The dLocal founder referred to “a virtuous circle” given by the success stories observed by investors and by people coming out of unicorns and wanting to found their companies.
Burschtin shared the assertion.
“With the opportunities out there, the funds in the region, this whole ecosystem, and the people that are coming out of companies to help teams, without a doubt, it naturally has to happen in the next few years,” said the former PedidosYaCEO.
Fogel said Uruguay, as a regional business’s base of operations, offers “clear and consistent rules.”
“We are in a region where every day it appears on the news that a country changed the rules, added a tax, and made multiple exchange rates.
“Uruguay has its advantages and shortcomings, but if you look at the last 40 years, we have been following the same macroeconomic line.
“The benefits for the software industry have been maintained, and I don’t see that it is going to change,” he said.

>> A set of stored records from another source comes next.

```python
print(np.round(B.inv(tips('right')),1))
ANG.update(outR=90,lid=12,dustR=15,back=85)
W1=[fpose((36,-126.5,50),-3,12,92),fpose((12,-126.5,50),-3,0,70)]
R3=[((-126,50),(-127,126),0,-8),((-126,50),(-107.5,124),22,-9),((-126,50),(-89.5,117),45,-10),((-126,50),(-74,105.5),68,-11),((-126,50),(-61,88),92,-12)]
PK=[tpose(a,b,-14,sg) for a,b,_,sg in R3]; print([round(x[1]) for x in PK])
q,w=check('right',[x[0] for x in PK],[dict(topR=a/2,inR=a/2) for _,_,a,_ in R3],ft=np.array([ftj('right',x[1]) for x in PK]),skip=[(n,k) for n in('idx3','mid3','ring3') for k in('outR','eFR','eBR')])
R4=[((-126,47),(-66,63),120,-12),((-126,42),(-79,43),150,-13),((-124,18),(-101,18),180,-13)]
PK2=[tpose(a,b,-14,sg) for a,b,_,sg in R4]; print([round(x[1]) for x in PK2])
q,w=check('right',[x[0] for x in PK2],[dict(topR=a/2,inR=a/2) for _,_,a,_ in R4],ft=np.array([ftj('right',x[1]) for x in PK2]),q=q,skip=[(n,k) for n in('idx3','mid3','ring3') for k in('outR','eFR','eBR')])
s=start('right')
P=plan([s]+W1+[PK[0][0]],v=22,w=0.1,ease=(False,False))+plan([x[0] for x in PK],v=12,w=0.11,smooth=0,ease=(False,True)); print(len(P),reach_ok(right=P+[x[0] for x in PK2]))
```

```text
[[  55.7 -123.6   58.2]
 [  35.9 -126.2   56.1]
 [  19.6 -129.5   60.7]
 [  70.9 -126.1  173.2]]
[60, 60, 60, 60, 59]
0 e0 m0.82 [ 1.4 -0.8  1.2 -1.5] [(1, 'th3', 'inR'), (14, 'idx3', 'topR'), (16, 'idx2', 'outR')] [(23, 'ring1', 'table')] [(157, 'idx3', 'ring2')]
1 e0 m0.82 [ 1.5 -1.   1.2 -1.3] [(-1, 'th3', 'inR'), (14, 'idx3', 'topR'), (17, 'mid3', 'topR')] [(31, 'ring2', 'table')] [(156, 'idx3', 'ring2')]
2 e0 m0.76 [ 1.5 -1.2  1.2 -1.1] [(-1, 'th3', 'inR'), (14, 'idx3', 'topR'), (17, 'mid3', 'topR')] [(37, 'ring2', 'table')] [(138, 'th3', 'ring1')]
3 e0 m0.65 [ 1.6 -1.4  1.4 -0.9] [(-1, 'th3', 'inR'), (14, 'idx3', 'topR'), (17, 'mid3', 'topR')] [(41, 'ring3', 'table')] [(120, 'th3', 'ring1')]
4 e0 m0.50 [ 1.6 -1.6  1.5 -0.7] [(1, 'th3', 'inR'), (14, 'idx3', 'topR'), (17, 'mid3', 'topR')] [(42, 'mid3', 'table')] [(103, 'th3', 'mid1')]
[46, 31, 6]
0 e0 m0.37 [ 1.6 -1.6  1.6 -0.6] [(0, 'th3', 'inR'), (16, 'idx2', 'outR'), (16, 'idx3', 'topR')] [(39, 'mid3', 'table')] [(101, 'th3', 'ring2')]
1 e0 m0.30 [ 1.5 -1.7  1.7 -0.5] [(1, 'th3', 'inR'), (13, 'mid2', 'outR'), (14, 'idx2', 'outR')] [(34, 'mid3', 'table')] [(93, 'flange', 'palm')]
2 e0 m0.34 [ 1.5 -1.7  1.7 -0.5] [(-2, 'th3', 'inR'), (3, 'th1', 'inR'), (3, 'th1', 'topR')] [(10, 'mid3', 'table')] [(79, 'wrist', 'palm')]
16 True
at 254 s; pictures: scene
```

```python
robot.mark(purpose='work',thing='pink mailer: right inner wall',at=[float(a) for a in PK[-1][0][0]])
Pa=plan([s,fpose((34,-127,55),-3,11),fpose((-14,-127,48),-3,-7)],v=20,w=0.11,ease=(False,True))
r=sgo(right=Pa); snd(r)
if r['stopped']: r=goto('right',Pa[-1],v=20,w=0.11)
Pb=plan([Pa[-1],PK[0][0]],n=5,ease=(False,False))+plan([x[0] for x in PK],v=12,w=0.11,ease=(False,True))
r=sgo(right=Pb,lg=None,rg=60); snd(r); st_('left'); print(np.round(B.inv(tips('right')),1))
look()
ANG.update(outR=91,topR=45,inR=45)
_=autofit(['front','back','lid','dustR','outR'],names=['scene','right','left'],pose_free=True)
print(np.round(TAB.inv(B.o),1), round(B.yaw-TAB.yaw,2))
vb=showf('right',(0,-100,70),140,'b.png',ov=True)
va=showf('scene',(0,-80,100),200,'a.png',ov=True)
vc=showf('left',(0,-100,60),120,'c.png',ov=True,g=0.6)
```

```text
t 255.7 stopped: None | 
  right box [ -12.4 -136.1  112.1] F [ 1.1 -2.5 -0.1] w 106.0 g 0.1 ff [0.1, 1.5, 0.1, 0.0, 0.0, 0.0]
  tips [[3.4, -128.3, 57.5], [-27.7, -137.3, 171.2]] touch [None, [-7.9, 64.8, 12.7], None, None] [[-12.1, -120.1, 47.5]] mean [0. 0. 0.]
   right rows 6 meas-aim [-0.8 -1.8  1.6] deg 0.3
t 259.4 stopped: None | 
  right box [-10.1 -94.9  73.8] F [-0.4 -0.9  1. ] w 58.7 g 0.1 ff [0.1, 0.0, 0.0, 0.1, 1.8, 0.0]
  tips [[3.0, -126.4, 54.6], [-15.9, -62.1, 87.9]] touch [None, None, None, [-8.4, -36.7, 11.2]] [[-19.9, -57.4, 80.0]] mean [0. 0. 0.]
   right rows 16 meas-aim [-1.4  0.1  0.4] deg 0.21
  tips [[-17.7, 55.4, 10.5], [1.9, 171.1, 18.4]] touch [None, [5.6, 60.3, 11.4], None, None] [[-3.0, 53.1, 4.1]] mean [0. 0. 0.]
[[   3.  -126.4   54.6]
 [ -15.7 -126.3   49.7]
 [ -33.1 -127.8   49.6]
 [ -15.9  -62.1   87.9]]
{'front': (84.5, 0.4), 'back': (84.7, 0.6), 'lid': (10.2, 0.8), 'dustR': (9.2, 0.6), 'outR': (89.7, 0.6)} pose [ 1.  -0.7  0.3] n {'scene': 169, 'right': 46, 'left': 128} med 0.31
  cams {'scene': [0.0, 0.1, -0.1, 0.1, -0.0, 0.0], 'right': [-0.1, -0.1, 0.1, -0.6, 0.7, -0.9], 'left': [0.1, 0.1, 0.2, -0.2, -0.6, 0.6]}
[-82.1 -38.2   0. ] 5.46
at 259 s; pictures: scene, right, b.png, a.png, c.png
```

He added that another advantage for fintechs, said Fogel, is that financial industry regulators are accessible, which makes it possible to get meetings with the Central Bank of Uruguay or the Ministry of Industry in short periods.
Burschtin maintained that Orok Ventures entered eight companies for the time being.
“We are very measured. Today we want to wait for the value we can give the startups and see how we continue to move in the entry of others,” he said.